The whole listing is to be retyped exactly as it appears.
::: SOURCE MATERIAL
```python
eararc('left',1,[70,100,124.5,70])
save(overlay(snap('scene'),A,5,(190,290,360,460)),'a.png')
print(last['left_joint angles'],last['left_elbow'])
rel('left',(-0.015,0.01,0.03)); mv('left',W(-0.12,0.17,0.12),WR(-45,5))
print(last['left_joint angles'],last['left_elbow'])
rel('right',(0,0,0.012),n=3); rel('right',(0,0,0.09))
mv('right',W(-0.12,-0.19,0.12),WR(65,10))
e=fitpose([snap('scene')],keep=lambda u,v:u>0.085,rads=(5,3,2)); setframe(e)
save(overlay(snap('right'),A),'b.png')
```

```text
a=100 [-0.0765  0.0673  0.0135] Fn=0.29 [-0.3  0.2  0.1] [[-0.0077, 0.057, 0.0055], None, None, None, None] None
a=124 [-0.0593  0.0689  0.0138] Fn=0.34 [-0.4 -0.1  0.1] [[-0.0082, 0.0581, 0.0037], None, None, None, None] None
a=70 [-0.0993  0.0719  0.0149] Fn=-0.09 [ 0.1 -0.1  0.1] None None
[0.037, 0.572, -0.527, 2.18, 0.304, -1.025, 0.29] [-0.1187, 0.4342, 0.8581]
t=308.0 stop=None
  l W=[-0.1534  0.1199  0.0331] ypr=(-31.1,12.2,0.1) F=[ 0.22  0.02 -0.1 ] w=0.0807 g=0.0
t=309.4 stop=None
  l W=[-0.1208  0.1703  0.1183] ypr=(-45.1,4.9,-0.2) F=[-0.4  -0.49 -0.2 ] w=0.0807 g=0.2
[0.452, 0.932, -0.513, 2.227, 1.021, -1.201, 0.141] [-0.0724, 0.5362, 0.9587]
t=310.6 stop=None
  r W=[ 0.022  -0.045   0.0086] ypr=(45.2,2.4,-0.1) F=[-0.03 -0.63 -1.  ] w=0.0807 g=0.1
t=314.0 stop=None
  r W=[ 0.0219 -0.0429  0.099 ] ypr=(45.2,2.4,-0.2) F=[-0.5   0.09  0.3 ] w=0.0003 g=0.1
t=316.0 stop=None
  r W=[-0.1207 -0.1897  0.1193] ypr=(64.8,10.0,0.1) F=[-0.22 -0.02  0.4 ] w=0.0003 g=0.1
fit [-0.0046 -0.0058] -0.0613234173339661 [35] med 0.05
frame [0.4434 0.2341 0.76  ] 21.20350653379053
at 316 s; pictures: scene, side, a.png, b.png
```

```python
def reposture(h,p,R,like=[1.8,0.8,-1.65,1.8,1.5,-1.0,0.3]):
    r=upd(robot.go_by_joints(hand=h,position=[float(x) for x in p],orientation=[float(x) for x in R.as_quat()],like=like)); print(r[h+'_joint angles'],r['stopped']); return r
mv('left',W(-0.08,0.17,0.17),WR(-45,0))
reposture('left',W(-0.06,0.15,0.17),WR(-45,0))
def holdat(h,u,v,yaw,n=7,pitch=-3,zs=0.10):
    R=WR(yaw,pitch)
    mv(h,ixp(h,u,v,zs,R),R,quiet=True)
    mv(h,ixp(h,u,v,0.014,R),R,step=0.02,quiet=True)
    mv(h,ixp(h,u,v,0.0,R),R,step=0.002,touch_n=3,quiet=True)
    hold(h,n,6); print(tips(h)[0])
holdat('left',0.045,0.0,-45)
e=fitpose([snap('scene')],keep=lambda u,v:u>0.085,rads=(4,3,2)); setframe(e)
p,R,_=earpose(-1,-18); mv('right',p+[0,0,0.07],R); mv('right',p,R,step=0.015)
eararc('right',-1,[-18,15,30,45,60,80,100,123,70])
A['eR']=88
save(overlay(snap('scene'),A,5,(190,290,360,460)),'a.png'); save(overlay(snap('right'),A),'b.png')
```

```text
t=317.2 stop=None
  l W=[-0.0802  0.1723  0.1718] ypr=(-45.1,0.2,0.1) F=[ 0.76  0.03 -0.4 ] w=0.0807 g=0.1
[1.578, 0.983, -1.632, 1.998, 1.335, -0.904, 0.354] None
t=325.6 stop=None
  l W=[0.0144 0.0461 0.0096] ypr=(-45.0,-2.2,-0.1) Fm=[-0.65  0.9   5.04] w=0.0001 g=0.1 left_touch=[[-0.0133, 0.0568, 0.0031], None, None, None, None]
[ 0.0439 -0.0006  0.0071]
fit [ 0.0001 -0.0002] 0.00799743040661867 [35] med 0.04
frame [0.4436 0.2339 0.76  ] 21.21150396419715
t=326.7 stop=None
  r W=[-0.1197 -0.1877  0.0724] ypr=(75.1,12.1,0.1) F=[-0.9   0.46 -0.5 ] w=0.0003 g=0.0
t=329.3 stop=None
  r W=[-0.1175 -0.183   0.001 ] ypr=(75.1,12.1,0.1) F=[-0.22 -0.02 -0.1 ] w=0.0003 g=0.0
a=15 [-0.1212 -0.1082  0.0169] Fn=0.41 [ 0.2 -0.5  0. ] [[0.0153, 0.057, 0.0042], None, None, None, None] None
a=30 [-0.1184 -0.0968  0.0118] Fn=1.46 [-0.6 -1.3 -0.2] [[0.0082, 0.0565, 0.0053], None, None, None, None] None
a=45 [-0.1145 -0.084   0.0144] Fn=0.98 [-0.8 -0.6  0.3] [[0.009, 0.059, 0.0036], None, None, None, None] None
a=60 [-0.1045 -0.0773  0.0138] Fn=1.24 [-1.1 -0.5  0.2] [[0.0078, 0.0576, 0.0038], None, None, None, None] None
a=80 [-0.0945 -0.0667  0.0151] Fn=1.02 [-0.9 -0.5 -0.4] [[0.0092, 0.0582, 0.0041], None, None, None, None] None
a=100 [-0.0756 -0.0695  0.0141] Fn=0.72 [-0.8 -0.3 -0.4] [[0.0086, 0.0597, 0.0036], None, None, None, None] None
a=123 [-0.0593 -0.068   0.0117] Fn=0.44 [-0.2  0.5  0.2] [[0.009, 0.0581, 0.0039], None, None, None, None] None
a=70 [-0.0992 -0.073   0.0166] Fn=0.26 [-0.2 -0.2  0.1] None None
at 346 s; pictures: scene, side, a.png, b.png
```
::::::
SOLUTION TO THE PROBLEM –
```python
eararc('left',1,[70,100,124.5,70])
save(overlay(snap('scene'),A,5,(190,290,360,460)),'a.png')
print(last['left_joint angles'],last['left_elbow'])
rel('left',(-0.015,0.01,0.03)); mv('left',W(-0.12,0.17,0.12),WR(-45,5))
print(last['left_joint angles'],last['left_elbow'])
rel('right',(0,0,0.012),n=3); rel('right',(0,0,0.09))
mv('right',W(-0.12,-0.19,0.12),WR(65,10))
e=fitpose([snap('scene')],keep=lambda u,v:u>0.085,rads=(5,3,2)); setframe(e)
save(overlay(snap('right'),A),'b.png')
```

```text
a=100 [-0.0765  0.0673  0.0135] Fn=0.29 [-0.3  0.2  0.1] [[-0.0077, 0.057, 0.0055], None, None, None, None] None
a=124 [-0.0593  0.0689  0.0138] Fn=0.34 [-0.4 -0.1  0.1] [[-0.0082, 0.0581, 0.0037], None, None, None, None] None
a=70 [-0.0993  0.0719  0.0149] Fn=-0.09 [ 0.1 -0.1  0.1] None None
[0.037, 0.572, -0.527, 2.18, 0.304, -1.025, 0.29] [-0.1187, 0.4342, 0.8581]
t=308.0 stop=None
  l W=[-0.1534  0.1199  0.0331] ypr=(-31.1,12.2,0.1) F=[ 0.22  0.02 -0.1 ] w=0.0807 g=0.0
t=309.4 stop=None
  l W=[-0.1208  0.1703  0.1183] ypr=(-45.1,4.9,-0.2) F=[-0.4  -0.49 -0.2 ] w=0.0807 g=0.2
[0.452, 0.932, -0.513, 2.227, 1.021, -1.201, 0.141] [-0.0724, 0.5362, 0.9587]
t=310.6 stop=None
  r W=[ 0.022  -0.045   0.0086] ypr=(45.2,2.4,-0.1) F=[-0.03 -0.63 -1.  ] w=0.0807 g=0.1
t=314.0 stop=None
  r W=[ 0.0219 -0.0429  0.099 ] ypr=(45.2,2.4,-0.2) F=[-0.5   0.09  0.3 ] w=0.0003 g=0.1
t=316.0 stop=None
  r W=[-0.1207 -0.1897  0.1193] ypr=(64.8,10.0,0.1) F=[-0.22 -0.02  0.4 ] w=0.0003 g=0.1
fit [-0.0046 -0.0058] -0.0613234173339661 [35] med 0.05
frame [0.4434 0.2341 0.76  ] 21.20350653379053
at 316 s; pictures: scene, side, a.png, b.png
```

```python
def reposture(h,p,R,like=[1.8,0.8,-1.65,1.8,1.5,-1.0,0.3]):
    r=upd(robot.go_by_joints(hand=h,position=[float(x) for x in p],orientation=[float(x) for x in R.as_quat()],like=like)); print(r[h+'_joint angles'],r['stopped']); return r
mv('left',W(-0.08,0.17,0.17),WR(-45,0))
reposture('left',W(-0.06,0.15,0.17),WR(-45,0))
def holdat(h,u,v,yaw,n=7,pitch=-3,zs=0.10):
    R=WR(yaw,pitch)
    mv(h,ixp(h,u,v,zs,R),R,quiet=True)
    mv(h,ixp(h,u,v,0.014,R),R,step=0.02,quiet=True)
    mv(h,ixp(h,u,v,0.0,R),R,step=0.002,touch_n=3,quiet=True)
    hold(h,n,6); print(tips(h)[0])
holdat('left',0.045,0.0,-45)
e=fitpose([snap('scene')],keep=lambda u,v:u>0.085,rads=(4,3,2)); setframe(e)
p,R,_=earpose(-1,-18); mv('right',p+[0,0,0.07],R); mv('right',p,R,step=0.015)
eararc('right',-1,[-18,15,30,45,60,80,100,123,70])
A['eR']=88
save(overlay(snap('scene'),A,5,(190,290,360,460)),'a.png'); save(overlay(snap('right'),A),'b.png')
```

```text
t=317.2 stop=None
  l W=[-0.0802  0.1723  0.1718] ypr=(-45.1,0.2,0.1) F=[ 0.76  0.03 -0.4 ] w=0.0807 g=0.1
[1.578, 0.983, -1.632, 1.998, 1.335, -0.904, 0.354] None
t=325.6 stop=None
  l W=[0.0144 0.0461 0.0096] ypr=(-45.0,-2.2,-0.1) Fm=[-0.65  0.9   5.04] w=0.0001 g=0.1 left_touch=[[-0.0133, 0.0568, 0.0031], None, None, None, None]
[ 0.0439 -0.0006  0.0071]
fit [ 0.0001 -0.0002] 0.00799743040661867 [35] med 0.04
frame [0.4436 0.2339 0.76  ] 21.21150396419715
t=326.7 stop=None
  r W=[-0.1197 -0.1877  0.0724] ypr=(75.1,12.1,0.1) F=[-0.9   0.46 -0.5 ] w=0.0003 g=0.0
t=329.3 stop=None
  r W=[-0.1175 -0.183   0.001 ] ypr=(75.1,12.1,0.1) F=[-0.22 -0.02 -0.1 ] w=0.0003 g=0.0
a=15 [-0.1212 -0.1082  0.0169] Fn=0.41 [ 0.2 -0.5  0. ] [[0.0153, 0.057, 0.0042], None, None, None, None] None
a=30 [-0.1184 -0.0968  0.0118] Fn=1.46 [-0.6 -1.3 -0.2] [[0.0082, 0.0565, 0.0053], None, None, None, None] None
a=45 [-0.1145 -0.084   0.0144] Fn=0.98 [-0.8 -0.6  0.3] [[0.009, 0.059, 0.0036], None, None, None, None] None
a=60 [-0.1045 -0.0773  0.0138] Fn=1.24 [-1.1 -0.5  0.2] [[0.0078, 0.0576, 0.0038], None, None, None, None] None
a=80 [-0.0945 -0.0667  0.0151] Fn=1.02 [-0.9 -0.5 -0.4] [[0.0092, 0.0582, 0.0041], None, None, None, None] None
a=100 [-0.0756 -0.0695  0.0141] Fn=0.72 [-0.8 -0.3 -0.4] [[0.0086, 0.0597, 0.0036], None, None, None, None] None
a=123 [-0.0593 -0.068   0.0117] Fn=0.44 [-0.2  0.5  0.2] [[0.009, 0.0581, 0.0039], None, None, None, None] None
a=70 [-0.0992 -0.073   0.0166] Fn=0.26 [-0.2 -0.2  0.1] None None
at 346 s; pictures: scene, side, a.png, b.png
```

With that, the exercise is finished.